Гарри научился ставить капканы из тонкой медной проволоки на кенгуриных тропах. Он подвешивал их над тропой так, что они оставались почти незаметными. Если кенгуру или кускус[19] выходили на привычную тропу, капкана им было не миновать. Медная петля цеплялась за шею зверька и, освободившись от вбитого в землю колышка, на котором крепилась, взмывала вверх, крепко затягиваясь, поскольку зверь отчаянно бился, силясь высвободиться. «Им совсем не больно», – уверял Гарри Бой, но Гарри был другого мнения. Экскременты, вылезшие у них из заднего прохода, и засохшие струйки крови в уголках пасти свидетельствовали об обратном. Впрочем, Бой не любил убивать просто так, и вся его родня чуть ли не рыдала, если ему все же приходилось это делать, когда в том не было необходимости. А братец Боя Джордж даже подсовывал куски сырой коры под горящие поленья, чтобы муравьи могли выбраться из костра, и убивал он только для того, чтобы добыть себе пропитание. Гарри научился убивать быстро и аккуратно. Научился тушить кенгурятину, стараясь ее не пережаривать, чтобы нежное мясо не зачерствело, покрывшись наждачной коркой, научился лепить любимые отцовские кенгуриные котлеты, научился выпекать хлеб. А еще он научился любить отца, до сих пор такого далекого: ведь тот месяцами пропадал на охоте или вкалывал на здоровенных молотилках, кочуя с фермы на ферму по всему побережью, а потом возвращался домой отсыпаться, пьянствовать и драться с Розой, которую он иной раз, хватив лишку, охаживал не на шутку. Роза тогда обливалась слезами, хотя Гарри знал: рыдает она скорее от горя, чем от боли. Когда она прижимала детей к себе, а Гарри мотал головой в такт ее всхлипываниям, он знал, хотя и не мог выразить словами, что ей очень хотелось, чтобы их жизнь с Боем наладилась, и что она знала: этому никогда не бывать.

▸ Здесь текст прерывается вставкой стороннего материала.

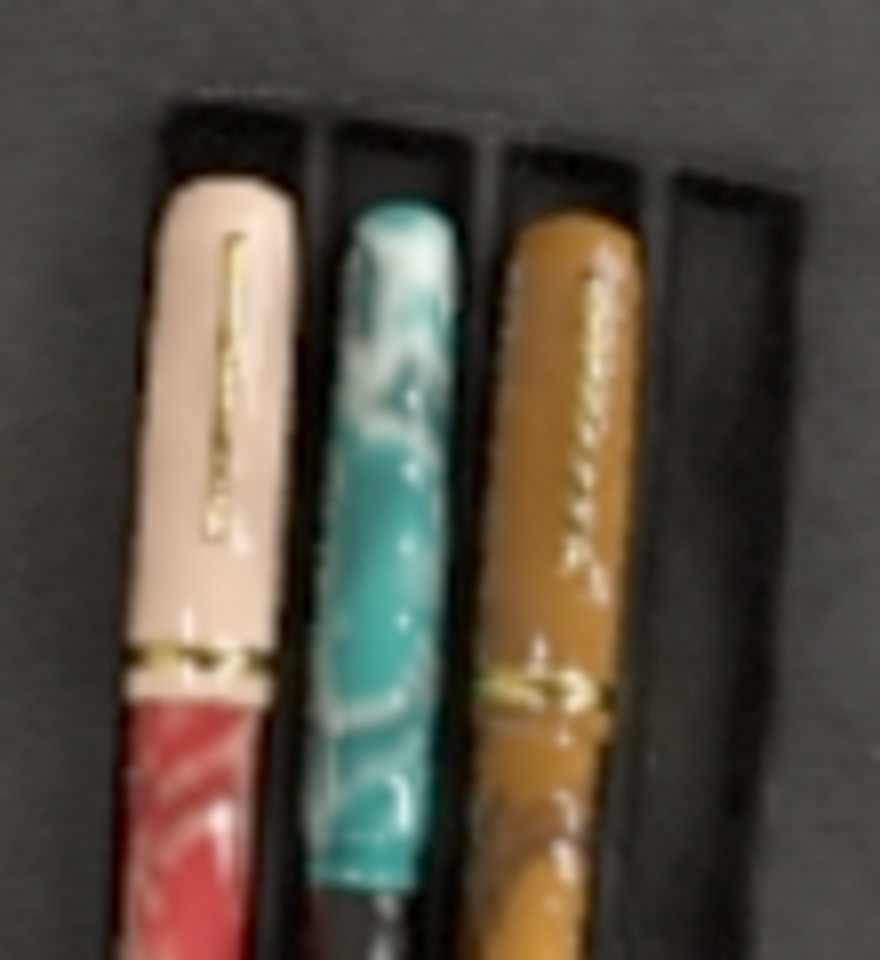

В хижине или на путиках[20] Бой не казался Гарри ни далеким, ни жестоким – казался спокойным и довольным, был к сыну добр и чуток. Он показывал ему звериные и птичьи следы, растения и улыбался, чего Гарри прежде за ним не замечал. Однажды утром Гарри спросил Боя, почему он никогда не берет Розу с собой в хижину. Вопрос показался Гарри вполне естественным: ведь здесь, в хижине, думал он, их жизнь могла бы сложиться более счастливо. «А какого рожна твоей матери захотелось бы здесь жить?» – недоуменно сказал Бой. И Гарри больше никогда его об этом не спрашивал.
Вечерами Гарри жарил котлеты из кенгурятины и смотрел, как тени от языков пламени лижут маленькую коренастую фигуру Боя, пока он раскладывает свежие шкуры у огня для просушки. Гарри смотрел, как отблески пламени ложатся темно-золотистыми пятнами на отцовскую потертую серую фланелевую фуфайку, длинную и просторную, выпущенную из потертых же коричневых штанов. Временами отблески пламени, оттеняя отцовское лицо так, что оно полностью оставалось в темноте, высвечивали дощатую стену за ним, и Гарри казалось, будто отец целиком растворяется в мягких коричнево-серых бликах, сливаясь с вертикальными сосновыми стойками. Иногда Гарри посылали за дровами в сушильный сарай, где хранились шкуры, и хотя он шел туда без возражений, его переполняли страхи при виде пляшущих, мятущихся теней от горевшего приглушенно-желтым светом керосинового фонаря, что покачивался в его вытянутой руке.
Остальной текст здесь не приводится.